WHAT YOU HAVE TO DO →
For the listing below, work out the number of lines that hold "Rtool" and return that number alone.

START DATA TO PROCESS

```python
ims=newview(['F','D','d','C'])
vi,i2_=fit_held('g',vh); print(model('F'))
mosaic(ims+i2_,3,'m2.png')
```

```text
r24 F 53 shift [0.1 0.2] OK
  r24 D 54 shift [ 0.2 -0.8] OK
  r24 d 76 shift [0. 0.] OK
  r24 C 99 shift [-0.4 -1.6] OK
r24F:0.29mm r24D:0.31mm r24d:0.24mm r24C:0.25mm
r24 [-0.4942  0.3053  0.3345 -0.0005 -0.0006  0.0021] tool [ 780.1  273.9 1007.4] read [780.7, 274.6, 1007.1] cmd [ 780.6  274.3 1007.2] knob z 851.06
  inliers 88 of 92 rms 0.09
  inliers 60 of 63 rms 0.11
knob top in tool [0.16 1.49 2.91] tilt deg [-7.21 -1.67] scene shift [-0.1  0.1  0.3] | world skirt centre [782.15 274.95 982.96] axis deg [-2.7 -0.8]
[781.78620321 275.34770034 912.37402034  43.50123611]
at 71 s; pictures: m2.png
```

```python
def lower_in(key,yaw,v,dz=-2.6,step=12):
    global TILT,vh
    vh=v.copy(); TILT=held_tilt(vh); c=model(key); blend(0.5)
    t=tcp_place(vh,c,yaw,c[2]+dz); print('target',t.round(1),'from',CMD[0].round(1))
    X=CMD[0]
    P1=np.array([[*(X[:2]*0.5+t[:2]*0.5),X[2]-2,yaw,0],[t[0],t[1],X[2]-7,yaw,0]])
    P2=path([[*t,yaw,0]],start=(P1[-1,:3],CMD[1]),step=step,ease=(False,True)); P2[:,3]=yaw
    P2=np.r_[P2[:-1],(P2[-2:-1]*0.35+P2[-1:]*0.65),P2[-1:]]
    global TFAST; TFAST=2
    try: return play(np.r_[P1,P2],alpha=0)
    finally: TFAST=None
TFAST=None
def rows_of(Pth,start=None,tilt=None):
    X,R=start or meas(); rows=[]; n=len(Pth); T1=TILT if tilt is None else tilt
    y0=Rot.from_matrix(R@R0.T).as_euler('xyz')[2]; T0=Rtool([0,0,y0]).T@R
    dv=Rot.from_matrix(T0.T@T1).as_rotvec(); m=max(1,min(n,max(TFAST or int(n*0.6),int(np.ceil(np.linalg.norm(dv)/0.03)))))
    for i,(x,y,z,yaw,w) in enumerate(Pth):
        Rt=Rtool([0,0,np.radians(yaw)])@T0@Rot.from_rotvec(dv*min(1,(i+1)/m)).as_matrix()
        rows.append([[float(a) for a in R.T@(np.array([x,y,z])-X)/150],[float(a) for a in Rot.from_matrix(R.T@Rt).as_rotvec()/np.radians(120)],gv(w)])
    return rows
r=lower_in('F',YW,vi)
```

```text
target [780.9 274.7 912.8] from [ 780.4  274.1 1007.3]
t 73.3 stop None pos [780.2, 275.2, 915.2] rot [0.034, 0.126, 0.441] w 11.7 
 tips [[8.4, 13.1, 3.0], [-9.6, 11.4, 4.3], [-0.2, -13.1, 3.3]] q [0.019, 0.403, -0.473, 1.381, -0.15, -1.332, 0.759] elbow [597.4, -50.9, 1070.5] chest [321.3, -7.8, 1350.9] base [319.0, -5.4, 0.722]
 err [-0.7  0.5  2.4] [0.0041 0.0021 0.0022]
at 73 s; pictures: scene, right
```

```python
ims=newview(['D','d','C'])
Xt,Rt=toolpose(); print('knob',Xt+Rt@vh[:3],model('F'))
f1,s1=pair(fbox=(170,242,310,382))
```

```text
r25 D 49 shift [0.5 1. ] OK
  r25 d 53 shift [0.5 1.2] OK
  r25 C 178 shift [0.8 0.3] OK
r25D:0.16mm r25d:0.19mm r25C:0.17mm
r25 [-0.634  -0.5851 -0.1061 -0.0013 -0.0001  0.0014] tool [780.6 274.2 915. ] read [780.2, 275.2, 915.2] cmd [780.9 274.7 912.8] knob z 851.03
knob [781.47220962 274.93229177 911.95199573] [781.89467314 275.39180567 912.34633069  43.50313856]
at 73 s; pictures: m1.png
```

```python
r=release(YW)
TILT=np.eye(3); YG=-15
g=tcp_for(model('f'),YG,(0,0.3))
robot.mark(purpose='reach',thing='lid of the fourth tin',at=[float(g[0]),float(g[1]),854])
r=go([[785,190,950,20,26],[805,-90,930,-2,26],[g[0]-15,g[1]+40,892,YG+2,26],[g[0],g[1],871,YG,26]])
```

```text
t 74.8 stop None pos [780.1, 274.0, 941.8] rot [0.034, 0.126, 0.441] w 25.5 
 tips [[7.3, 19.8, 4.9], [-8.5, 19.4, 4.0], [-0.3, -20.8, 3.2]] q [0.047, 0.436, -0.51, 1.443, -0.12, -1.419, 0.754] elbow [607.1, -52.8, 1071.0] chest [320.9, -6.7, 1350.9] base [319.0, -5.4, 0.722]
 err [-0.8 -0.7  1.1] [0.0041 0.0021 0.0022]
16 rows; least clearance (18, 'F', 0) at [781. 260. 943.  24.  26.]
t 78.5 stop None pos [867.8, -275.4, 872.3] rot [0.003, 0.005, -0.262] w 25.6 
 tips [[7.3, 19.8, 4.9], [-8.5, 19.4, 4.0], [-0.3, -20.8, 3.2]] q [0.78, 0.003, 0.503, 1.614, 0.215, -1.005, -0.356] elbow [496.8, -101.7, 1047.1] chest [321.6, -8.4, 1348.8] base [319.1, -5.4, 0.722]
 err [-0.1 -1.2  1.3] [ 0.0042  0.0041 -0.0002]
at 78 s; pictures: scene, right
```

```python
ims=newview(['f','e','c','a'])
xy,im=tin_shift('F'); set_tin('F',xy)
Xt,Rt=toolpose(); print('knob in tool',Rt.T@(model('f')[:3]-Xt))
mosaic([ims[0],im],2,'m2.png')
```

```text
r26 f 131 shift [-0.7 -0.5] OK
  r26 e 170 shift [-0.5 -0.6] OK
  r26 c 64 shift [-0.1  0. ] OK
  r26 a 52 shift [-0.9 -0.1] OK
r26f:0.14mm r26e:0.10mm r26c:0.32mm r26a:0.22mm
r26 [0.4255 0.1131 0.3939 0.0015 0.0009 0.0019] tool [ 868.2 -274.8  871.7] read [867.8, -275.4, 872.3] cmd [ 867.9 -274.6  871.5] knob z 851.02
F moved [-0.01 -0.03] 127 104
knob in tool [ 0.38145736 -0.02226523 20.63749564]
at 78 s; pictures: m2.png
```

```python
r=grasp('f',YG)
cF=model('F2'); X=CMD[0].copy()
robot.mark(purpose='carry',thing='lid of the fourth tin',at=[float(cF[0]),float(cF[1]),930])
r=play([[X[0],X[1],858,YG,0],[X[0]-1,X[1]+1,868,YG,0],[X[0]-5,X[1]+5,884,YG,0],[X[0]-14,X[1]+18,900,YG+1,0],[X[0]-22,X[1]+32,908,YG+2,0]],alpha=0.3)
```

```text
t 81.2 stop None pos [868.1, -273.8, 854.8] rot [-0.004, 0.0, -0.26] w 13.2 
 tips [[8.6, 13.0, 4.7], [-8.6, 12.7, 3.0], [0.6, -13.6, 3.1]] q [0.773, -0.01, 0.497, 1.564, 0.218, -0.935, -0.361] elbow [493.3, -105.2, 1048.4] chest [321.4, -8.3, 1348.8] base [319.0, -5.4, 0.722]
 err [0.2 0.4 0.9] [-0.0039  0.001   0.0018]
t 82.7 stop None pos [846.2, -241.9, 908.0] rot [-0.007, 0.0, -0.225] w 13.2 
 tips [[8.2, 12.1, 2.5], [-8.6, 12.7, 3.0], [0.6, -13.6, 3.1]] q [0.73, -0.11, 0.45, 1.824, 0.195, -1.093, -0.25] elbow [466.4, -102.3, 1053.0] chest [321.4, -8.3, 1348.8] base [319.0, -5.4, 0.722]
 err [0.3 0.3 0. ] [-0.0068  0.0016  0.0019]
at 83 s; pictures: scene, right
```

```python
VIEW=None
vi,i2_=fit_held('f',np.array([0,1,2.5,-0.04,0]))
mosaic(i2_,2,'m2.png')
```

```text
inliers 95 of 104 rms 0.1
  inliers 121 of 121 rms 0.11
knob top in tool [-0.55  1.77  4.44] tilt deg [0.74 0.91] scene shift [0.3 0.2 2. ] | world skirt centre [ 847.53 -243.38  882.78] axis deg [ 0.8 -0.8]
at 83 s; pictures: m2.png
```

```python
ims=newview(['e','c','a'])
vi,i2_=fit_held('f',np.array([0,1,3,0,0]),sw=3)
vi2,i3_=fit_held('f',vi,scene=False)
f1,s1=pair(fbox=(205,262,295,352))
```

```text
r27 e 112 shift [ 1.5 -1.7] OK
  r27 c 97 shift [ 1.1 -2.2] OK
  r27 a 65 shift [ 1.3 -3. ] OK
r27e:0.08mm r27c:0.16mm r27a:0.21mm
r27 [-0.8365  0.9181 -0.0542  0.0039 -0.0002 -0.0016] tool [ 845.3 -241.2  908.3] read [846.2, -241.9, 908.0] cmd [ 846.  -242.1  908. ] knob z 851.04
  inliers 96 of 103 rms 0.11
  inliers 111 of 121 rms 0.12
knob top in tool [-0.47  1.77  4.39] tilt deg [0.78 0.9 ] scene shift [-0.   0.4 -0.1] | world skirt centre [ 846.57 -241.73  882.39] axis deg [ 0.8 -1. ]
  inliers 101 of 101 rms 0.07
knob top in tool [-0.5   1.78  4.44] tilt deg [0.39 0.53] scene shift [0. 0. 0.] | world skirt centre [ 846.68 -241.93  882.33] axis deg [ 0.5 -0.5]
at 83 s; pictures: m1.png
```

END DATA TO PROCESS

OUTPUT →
2